# Bounded-input bijections of infinite sequences

Here is a puzzle I haven't managed to solve. I would like to know if this problem is already known, or has an easy solution.

It is possible to define a bijection $3^\mathbb{N} \cong 5^\mathbb{N}$ using the properties of bicartesian closed categories. Andrej Bauer posted an explanation of what this means on his blog as "Constructive gem: juggling exponentials".

This bijection has an interesting property: it is "bounded-input" meaning that each component of the output depends only on boundedly many components of the input. However, for $k,l\geq 2$ it seems that this construction can only show that $k^\mathbb{N}$ and $l^\mathbb{N}$ are isomorphic if $k$ and $l$ are both odd or both even. This leaves open the question:

Is there a bounded-input bijection from $2^\mathbb{N}$ to $3^\mathbb{N}$?

Here is a short note describing the problem in more detail: A conjecture concerning bounded-input bijections of infinite sequences.

Definitions:

A function $f : \prod_{i \in I} X_i \rightarrow \prod_{j\in J} Y_j$ is bounded-input if there exists an integer $k$ such that each component of the output of $f$ depends only on at most $k$ components of the input. More formally, $f$ is bounded-input if for each index $j \in J$ there are indices $i_1,\dotsb,i_k \in I$ and a function $f_m : X_{i_1}\times\dotsb\times X_{i_k} \rightarrow Y_j$ such that for all $x \in X$ the component $f(x)_j$ equals $f_j(x_{i_1},\dotsb,x_{i_k})$.

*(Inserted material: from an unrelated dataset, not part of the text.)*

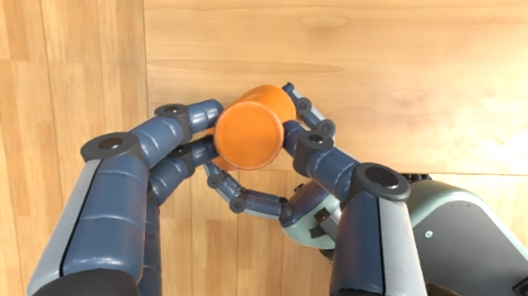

A bijection $f$ is a bounded-input bijection if it is a bounded-input function.

A bijection $f$ is a bounded-input isomorphism if it and its inverse are bounded-input functions. This is also interesting.

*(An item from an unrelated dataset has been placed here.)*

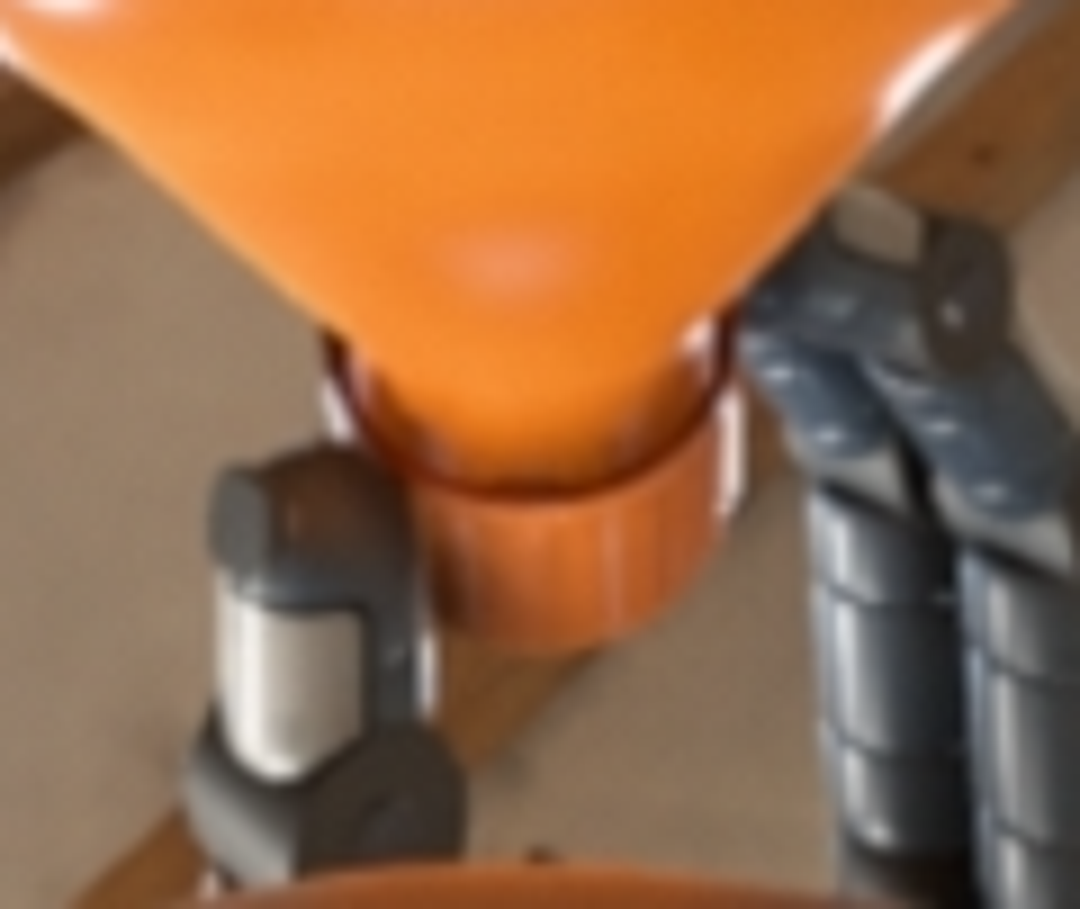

• It is probably better to copy the definition of “bounded-input bijection” from your note. I misunderstood the definition until I read it. Oct 10, 2010 at 2:55
• Done. I would like to point out that while the question's motivation comes from category theory semantics, the puzzle itself is combinatorial. Oct 10, 2010 at 8:19
• The most annoying thing about this problem is that it looks easy! All sets $(2k)^{\mathbb{N}}$ are bounded-input isomorphic to each other, and so are all sets $(2k+1)^{\mathbb{N}}$. I cannot see any reason why these two cannot be made bounded-input isomorphic by using a variation of the isomorphisms used in the existing proofs, but such attempts seem to fail. Aghh. (I have no experience in this field, so I may be off the mark.) Oct 10, 2010 at 22:39
• I really like this conjecture, and it's been hanging out for a month now. I'll give a bounty to anyone who solves it or makes substantial progress in either direction. Nov 11, 2010 at 2:58
• Nice question :-) By the way, what is the "simplest" isomorphism between $2^\mathbb{N}$ and $3^\mathbb{N}$ that you know of? Nov 14, 2010 at 21:53

I am not a CS theory guy. But in ergodic theory this type of mapping is known as finitary isomorphisms. For example people considered if two Bernoulli sequences of the same entropy is finitarily isomorphic or not. For example (this is one-sided shift because it seems you are concerned with $P^{\mathbb{N}}$ rather than $P^{\mathbb{Z}}$):

A. Del Junco, “Finitary codes between one-sided Bernoulli shifts,” Ergodic Theory Dynamical Systems, vol. 1, pp. 285–301, 1981.

P.S. I intend to leave this as a comment but I cannot due to lack of reputation. Let me know if it is completely off-topic then I will delete it.

• I for one welcome any wacky brainstorming ideas at this point. Nov 13, 2010 at 0:38
• Note that whether the indices are taken from ℕ or ℤ is irrelevant in this question. Nov 13, 2010 at 0:41
• I've awarded the full bounty to this answer, because, if I did nothing, the answer would receive half the bounty anyway, as the most upvoted (and having received at least two votes). If someone posts a full or partial proof at a later date, and I see it, I'll probably start another bounty, to award rep to the solver. Nov 17, 2010 at 0:54

I think an isomorphism between $k^\mathbb{N}$ and $2^\mathbb{N}$ should be provided by any collection of exclusive and exhaustive binary prefixes of size $k$, for example for $k = 3$ we could us "0", "10", and "11". In more general, we can use "0", "10", "110", ..., "11...10", "11...11" where the second to last has $k - 2$ ones and the last has $k - 1$.

The exclusive and exhaustive nature allows us to define the inverse ($2^\mathbb{N} \to k^\mathbb{N}$) in the obvious fashion.

The boundedness in the forwards direction is easy since each input digits provides at least one output digit the $i$th binary digit is easily determined by no more than the first $i$ $k$-ary digits.

The boundedness in the backwards direction is a little uglier. With the prefix collection I gave above each $k$-ary digit "reads" from at most $k$ binary digits and so the $i$th $k$-ary digit is determined by no more than the first $k i$ binary digits.

• This is not bounded-input in either direction. According to the definition of a bounded-input function, you need a uniform bound on the number of input variables which each output variable depends. In the forward direction of your mapping, the i-th output variable depends on the first i input variables, so there is no uniform bound. In the backward direction, the i-th output variable depends on the first ki input variables. Nov 10, 2010 at 4:40
• D'oh. I'm going to go read the question for the 1.5th time. :(
– Keith Amling
Nov 10, 2010 at 5:27